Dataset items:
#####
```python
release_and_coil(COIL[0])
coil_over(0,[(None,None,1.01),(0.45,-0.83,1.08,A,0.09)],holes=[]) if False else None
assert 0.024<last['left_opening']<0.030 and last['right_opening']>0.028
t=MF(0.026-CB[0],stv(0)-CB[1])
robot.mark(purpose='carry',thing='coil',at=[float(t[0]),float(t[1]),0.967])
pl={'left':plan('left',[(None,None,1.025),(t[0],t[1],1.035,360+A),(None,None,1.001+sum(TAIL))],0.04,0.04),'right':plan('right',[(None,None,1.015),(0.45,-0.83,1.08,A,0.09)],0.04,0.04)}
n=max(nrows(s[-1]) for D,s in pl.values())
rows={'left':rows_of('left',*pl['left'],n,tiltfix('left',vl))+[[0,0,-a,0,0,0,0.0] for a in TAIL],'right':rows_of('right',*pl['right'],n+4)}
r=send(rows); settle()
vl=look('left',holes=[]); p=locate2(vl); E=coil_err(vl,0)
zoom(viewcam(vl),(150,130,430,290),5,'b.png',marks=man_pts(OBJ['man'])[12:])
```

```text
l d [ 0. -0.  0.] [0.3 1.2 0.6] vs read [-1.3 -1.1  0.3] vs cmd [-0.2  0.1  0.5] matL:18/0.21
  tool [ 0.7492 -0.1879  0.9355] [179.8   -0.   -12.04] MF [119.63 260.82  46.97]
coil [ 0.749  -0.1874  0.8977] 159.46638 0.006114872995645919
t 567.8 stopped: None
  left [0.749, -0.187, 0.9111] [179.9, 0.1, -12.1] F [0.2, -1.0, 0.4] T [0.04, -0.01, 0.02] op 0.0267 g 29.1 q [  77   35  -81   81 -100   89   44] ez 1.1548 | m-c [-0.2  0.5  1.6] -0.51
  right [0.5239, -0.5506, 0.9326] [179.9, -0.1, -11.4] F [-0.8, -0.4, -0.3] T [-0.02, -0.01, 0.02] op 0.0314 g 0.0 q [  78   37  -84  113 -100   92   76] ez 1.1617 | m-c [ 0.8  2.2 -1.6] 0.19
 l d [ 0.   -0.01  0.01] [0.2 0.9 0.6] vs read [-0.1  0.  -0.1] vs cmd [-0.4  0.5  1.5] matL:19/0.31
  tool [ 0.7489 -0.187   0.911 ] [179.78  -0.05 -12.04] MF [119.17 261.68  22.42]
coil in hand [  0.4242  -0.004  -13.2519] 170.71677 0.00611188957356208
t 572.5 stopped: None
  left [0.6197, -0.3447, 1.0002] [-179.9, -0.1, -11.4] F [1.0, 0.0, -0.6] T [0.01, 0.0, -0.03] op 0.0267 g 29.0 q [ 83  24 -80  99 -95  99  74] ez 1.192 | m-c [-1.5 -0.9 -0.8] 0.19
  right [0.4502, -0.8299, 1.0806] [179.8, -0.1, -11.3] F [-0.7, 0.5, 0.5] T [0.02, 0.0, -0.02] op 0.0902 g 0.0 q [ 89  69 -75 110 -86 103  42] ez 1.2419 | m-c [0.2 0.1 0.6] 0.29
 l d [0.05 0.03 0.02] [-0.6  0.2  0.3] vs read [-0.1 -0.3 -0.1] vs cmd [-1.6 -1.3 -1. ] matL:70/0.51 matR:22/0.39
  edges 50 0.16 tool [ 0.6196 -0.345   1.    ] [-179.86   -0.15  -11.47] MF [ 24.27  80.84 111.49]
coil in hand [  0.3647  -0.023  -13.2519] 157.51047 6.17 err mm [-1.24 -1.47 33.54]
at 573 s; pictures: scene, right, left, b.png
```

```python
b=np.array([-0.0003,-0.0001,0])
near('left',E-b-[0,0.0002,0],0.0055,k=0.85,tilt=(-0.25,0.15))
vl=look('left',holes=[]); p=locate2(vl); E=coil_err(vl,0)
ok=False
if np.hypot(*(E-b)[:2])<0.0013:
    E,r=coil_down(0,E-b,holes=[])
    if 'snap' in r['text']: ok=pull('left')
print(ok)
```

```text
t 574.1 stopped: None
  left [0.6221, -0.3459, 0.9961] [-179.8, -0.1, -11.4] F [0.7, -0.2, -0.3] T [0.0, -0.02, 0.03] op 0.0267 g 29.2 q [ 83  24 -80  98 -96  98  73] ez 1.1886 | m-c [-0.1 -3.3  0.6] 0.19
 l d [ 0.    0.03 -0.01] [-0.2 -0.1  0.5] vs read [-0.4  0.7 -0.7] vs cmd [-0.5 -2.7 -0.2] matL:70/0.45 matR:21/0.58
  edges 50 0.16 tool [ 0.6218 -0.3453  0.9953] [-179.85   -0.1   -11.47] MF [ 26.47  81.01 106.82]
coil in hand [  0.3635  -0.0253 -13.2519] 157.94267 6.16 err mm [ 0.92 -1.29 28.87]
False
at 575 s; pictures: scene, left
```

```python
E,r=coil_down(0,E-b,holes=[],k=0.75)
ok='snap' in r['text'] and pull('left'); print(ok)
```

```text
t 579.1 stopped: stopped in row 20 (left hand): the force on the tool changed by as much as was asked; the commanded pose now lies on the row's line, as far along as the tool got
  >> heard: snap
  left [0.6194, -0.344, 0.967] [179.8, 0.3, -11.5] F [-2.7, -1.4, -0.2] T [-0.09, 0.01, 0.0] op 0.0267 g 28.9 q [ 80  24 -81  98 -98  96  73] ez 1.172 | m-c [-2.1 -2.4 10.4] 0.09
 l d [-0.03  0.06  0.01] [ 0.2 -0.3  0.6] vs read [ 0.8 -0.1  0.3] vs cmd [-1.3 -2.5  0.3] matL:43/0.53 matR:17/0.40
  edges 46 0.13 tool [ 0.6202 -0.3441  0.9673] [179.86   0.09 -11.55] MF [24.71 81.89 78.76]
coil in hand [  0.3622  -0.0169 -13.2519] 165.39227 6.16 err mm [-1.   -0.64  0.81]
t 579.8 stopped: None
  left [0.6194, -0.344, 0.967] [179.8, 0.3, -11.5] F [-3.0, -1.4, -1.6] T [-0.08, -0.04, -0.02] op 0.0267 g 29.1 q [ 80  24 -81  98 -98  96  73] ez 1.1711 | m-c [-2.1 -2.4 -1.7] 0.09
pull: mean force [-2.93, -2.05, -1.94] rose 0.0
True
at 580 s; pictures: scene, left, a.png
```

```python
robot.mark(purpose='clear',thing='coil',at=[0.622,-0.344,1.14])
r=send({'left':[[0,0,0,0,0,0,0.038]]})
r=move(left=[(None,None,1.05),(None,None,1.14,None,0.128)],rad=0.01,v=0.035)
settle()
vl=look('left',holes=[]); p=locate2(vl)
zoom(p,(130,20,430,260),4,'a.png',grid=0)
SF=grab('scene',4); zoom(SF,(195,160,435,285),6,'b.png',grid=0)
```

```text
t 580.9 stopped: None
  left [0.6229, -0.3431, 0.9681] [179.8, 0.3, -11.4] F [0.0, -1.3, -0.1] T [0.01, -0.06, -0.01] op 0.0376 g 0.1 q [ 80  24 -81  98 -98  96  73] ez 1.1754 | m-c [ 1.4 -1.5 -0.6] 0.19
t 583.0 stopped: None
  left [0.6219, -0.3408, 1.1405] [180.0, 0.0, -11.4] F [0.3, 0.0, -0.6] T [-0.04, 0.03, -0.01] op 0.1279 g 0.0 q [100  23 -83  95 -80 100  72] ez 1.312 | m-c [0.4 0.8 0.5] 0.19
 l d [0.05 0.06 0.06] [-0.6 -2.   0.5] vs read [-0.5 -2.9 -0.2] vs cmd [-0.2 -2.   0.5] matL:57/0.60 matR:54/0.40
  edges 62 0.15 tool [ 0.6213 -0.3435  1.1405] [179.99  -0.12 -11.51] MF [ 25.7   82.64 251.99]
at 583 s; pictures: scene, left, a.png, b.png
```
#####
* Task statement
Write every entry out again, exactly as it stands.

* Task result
```python
release_and_coil(COIL[0])
coil_over(0,[(None,None,1.01),(0.45,-0.83,1.08,A,0.09)],holes=[]) if False else None
assert 0.024<last['left_opening']<0.030 and last['right_opening']>0.028
t=MF(0.026-CB[0],stv(0)-CB[1])
robot.mark(purpose='carry',thing='coil',at=[float(t[0]),float(t[1]),0.967])
pl={'left':plan('left',[(None,None,1.025),(t[0],t[1],1.035,360+A),(None,None,1.001+sum(TAIL))],0.04,0.04),'right':plan('right',[(None,None,1.015),(0.45,-0.83,1.08,A,0.09)],0.04,0.04)}
n=max(nrows(s[-1]) for D,s in pl.values())
rows={'left':rows_of('left',*pl['left'],n,tiltfix('left',vl))+[[0,0,-a,0,0,0,0.0] for a in TAIL],'right':rows_of('right',*pl['right'],n+4)}
r=send(rows); settle()
vl=look('left',holes=[]); p=locate2(vl); E=coil_err(vl,0)
zoom(viewcam(vl),(150,130,430,290),5,'b.png',marks=man_pts(OBJ['man'])[12:])
```

```text
l d [ 0. -0.  0.] [0.3 1.2 0.6] vs read [-1.3 -1.1  0.3] vs cmd [-0.2  0.1  0.5] matL:18/0.21
  tool [ 0.7492 -0.1879  0.9355] [179.8   -0.   -12.04] MF [119.63 260.82  46.97]
coil [ 0.749  -0.1874  0.8977] 159.46638 0.006114872995645919
t 567.8 stopped: None
  left [0.749, -0.187, 0.9111] [179.9, 0.1, -12.1] F [0.2, -1.0, 0.4] T [0.04, -0.01, 0.02] op 0.0267 g 29.1 q [  77   35  -81   81 -100   89   44] ez 1.1548 | m-c [-0.2  0.5  1.6] -0.51
  right [0.5239, -0.5506, 0.9326] [179.9, -0.1, -11.4] F [-0.8, -0.4, -0.3] T [-0.02, -0.01, 0.02] op 0.0314 g 0.0 q [  78   37  -84  113 -100   92   76] ez 1.1617 | m-c [ 0.8  2.2 -1.6] 0.19
 l d [ 0.   -0.01  0.01] [0.2 0.9 0.6] vs read [-0.1  0.  -0.1] vs cmd [-0.4  0.5  1.5] matL:19/0.31
  tool [ 0.7489 -0.187   0.911 ] [179.78  -0.05 -12.04] MF [119.17 261.68  22.42]
coil in hand [  0.4242  -0.004  -13.2519] 170.71677 0.00611188957356208
t 572.5 stopped: None
  left [0.6197, -0.3447, 1.0002] [-179.9, -0.1, -11.4] F [1.0, 0.0, -0.6] T [0.01, 0.0, -0.03] op 0.0267 g 29.0 q [ 83  24 -80  99 -95  99  74] ez 1.192 | m-c [-1.5 -0.9 -0.8] 0.19
  right [0.4502, -0.8299, 1.0806] [179.8, -0.1, -11.3] F [-0.7, 0.5, 0.5] T [0.02, 0.0, -0.02] op 0.0902 g 0.0 q [ 89  69 -75 110 -86 103  42] ez 1.2419 | m-c [0.2 0.1 0.6] 0.29
 l d [0.05 0.03 0.02] [-0.6  0.2  0.3] vs read [-0.1 -0.3 -0.1] vs cmd [-1.6 -1.3 -1. ] matL:70/0.51 matR:22/0.39
  edges 50 0.16 tool [ 0.6196 -0.345   1.    ] [-179.86   -0.15  -11.47] MF [ 24.27  80.84 111.49]
coil in hand [  0.3647  -0.023  -13.2519] 157.51047 6.17 err mm [-1.24 -1.47 33.54]
at 573 s; pictures: scene, right, left, b.png
```

```python
b=np.array([-0.0003,-0.0001,0])
near('left',E-b-[0,0.0002,0],0.0055,k=0.85,tilt=(-0.25,0.15))
vl=look('left',holes=[]); p=locate2(vl); E=coil_err(vl,0)
ok=False
if np.hypot(*(E-b)[:2])<0.0013:
    E,r=coil_down(0,E-b,holes=[])
    if 'snap' in r['text']: ok=pull('left')
print(ok)
```

```text
t 574.1 stopped: None
  left [0.6221, -0.3459, 0.9961] [-179.8, -0.1, -11.4] F [0.7, -0.2, -0.3] T [0.0, -0.02, 0.03] op 0.0267 g 29.2 q [ 83  24 -80  98 -96  98  73] ez 1.1886 | m-c [-0.1 -3.3  0.6] 0.19
 l d [ 0.    0.03 -0.01] [-0.2 -0.1  0.5] vs read [-0.4  0.7 -0.7] vs cmd [-0.5 -2.7 -0.2] matL:70/0.45 matR:21/0.58
  edges 50 0.16 tool [ 0.6218 -0.3453  0.9953] [-179.85   -0.1   -11.47] MF [ 26.47  81.01 106.82]
coil in hand [  0.3635  -0.0253 -13.2519] 157.94267 6.16 err mm [ 0.92 -1.29 28.87]
False
at 575 s; pictures: scene, left
```

```python
E,r=coil_down(0,E-b,holes=[],k=0.75)
ok='snap' in r['text'] and pull('left'); print(ok)
```

```text
t 579.1 stopped: stopped in row 20 (left hand): the force on the tool changed by as much as was asked; the commanded pose now lies on the row's line, as far along as the tool got
  >> heard: snap
  left [0.6194, -0.344, 0.967] [179.8, 0.3, -11.5] F [-2.7, -1.4, -0.2] T [-0.09, 0.01, 0.0] op 0.0267 g 28.9 q [ 80  24 -81  98 -98  96  73] ez 1.172 | m-c [-2.1 -2.4 10.4] 0.09
 l d [-0.03  0.06  0.01] [ 0.2 -0.3  0.6] vs read [ 0.8 -0.1  0.3] vs cmd [-1.3 -2.5  0.3] matL:43/0.53 matR:17/0.40
  edges 46 0.13 tool [ 0.6202 -0.3441  0.9673] [179.86   0.09 -11.55] MF [24.71 81.89 78.76]
coil in hand [  0.3622  -0.0169 -13.2519] 165.39227 6.16 err mm [-1.   -0.64  0.81]
t 579.8 stopped: None
  left [0.6194, -0.344, 0.967] [179.8, 0.3, -11.5] F [-3.0, -1.4, -1.6] T [-0.08, -0.04, -0.02] op 0.0267 g 29.1 q [ 80  24 -81  98 -98  96  73] ez 1.1711 | m-c [-2.1 -2.4 -1.7] 0.09
pull: mean force [-2.93, -2.05, -1.94] rose 0.0
True
at 580 s; pictures: scene, left, a.png
```

```python
robot.mark(purpose='clear',thing='coil',at=[0.622,-0.344,1.14])
r=send({'left':[[0,0,0,0,0,0,0.038]]})
r=move(left=[(None,None,1.05),(None,None,1.14,None,0.128)],rad=0.01,v=0.035)
settle()
vl=look('left',holes=[]); p=locate2(vl)
zoom(p,(130,20,430,260),4,'a.png',grid=0)
SF=grab('scene',4); zoom(SF,(195,160,435,285),6,'b.png',grid=0)
```

```text
t 580.9 stopped: None
  left [0.6229, -0.3431, 0.9681] [179.8, 0.3, -11.4] F [0.0, -1.3, -0.1] T [0.01, -0.06, -0.01] op 0.0376 g 0.1 q [ 80  24 -81  98 -98  96  73] ez 1.1754 | m-c [ 1.4 -1.5 -0.6] 0.19
t 583.0 stopped: None
  left [0.6219, -0.3408, 1.1405] [180.0, 0.0, -11.4] F [0.3, 0.0, -0.6] T [-0.04, 0.03, -0.01] op 0.1279 g 0.0 q [100  23 -83  95 -80 100  72] ez 1.312 | m-c [0.4 0.8 0.5] 0.19
 l d [0.05 0.06 0.06] [-0.6 -2.   0.5] vs read [-0.5 -2.9 -0.2] vs cmd [-0.2 -2.   0.5] matL:57/0.60 matR:54/0.40
  edges 62 0.15 tool [ 0.6213 -0.3435  1.1405] [179.99  -0.12 -11.51] MF [ 25.7   82.64 251.99]
at 583 s; pictures: scene, left, a.png, b.png
```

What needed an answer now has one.